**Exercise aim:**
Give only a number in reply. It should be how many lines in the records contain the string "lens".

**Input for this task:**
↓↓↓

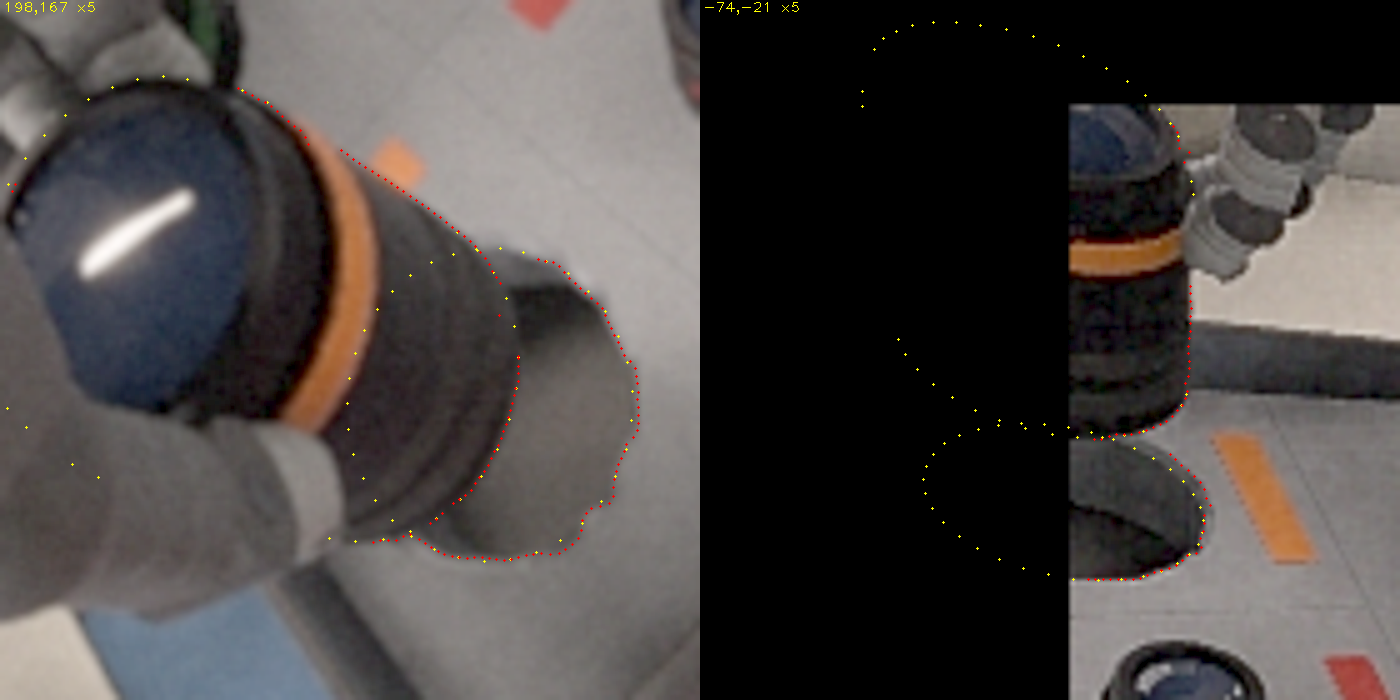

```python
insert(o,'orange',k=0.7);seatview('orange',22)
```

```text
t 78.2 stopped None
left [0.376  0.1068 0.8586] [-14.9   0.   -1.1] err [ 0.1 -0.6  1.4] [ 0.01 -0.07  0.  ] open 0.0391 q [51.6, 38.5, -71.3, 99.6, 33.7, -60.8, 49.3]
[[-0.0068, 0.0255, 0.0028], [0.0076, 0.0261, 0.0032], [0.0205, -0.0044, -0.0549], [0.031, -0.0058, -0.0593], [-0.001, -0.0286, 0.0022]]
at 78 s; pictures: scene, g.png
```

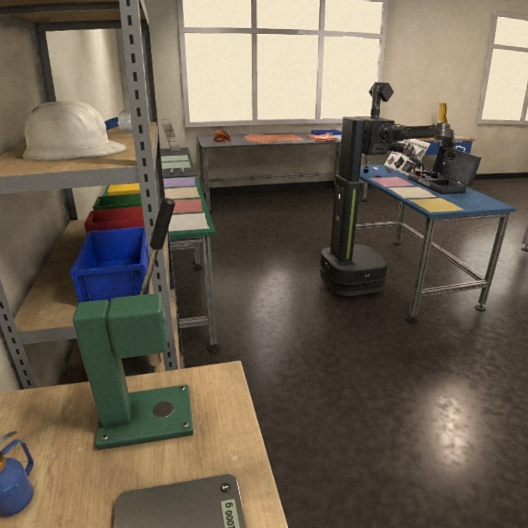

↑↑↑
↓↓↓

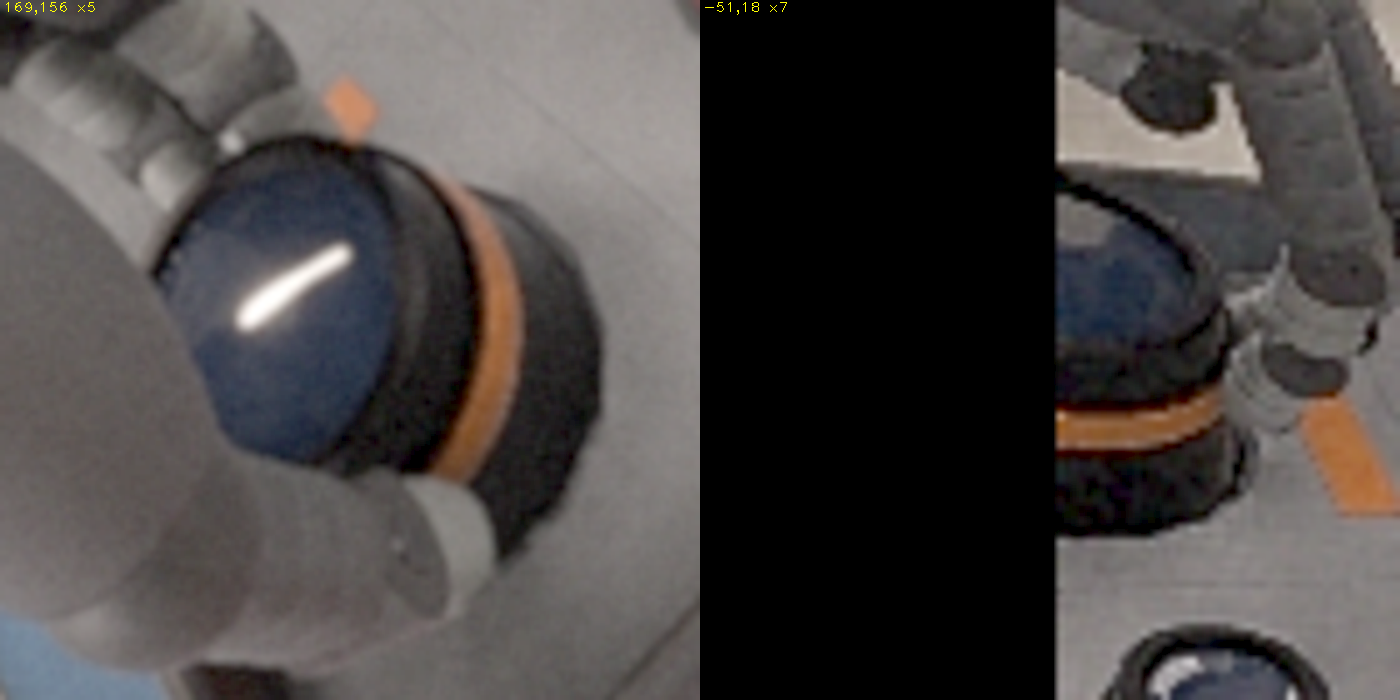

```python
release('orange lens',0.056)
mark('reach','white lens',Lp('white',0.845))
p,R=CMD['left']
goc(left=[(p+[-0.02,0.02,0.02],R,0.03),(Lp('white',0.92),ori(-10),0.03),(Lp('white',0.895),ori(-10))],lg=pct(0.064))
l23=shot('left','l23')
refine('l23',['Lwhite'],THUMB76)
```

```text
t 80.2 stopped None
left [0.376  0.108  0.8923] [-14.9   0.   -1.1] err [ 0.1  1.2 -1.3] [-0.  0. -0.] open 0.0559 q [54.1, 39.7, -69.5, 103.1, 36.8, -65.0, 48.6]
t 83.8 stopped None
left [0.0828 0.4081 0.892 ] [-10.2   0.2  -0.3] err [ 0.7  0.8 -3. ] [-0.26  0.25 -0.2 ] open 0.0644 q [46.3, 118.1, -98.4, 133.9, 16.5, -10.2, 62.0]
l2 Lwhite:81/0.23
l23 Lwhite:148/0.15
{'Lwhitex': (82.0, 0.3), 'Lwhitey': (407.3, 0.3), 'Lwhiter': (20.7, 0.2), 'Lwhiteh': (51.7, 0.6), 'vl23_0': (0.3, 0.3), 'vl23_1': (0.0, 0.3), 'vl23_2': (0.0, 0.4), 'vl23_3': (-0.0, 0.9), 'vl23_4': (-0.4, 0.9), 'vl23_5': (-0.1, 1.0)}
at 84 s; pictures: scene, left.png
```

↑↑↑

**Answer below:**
2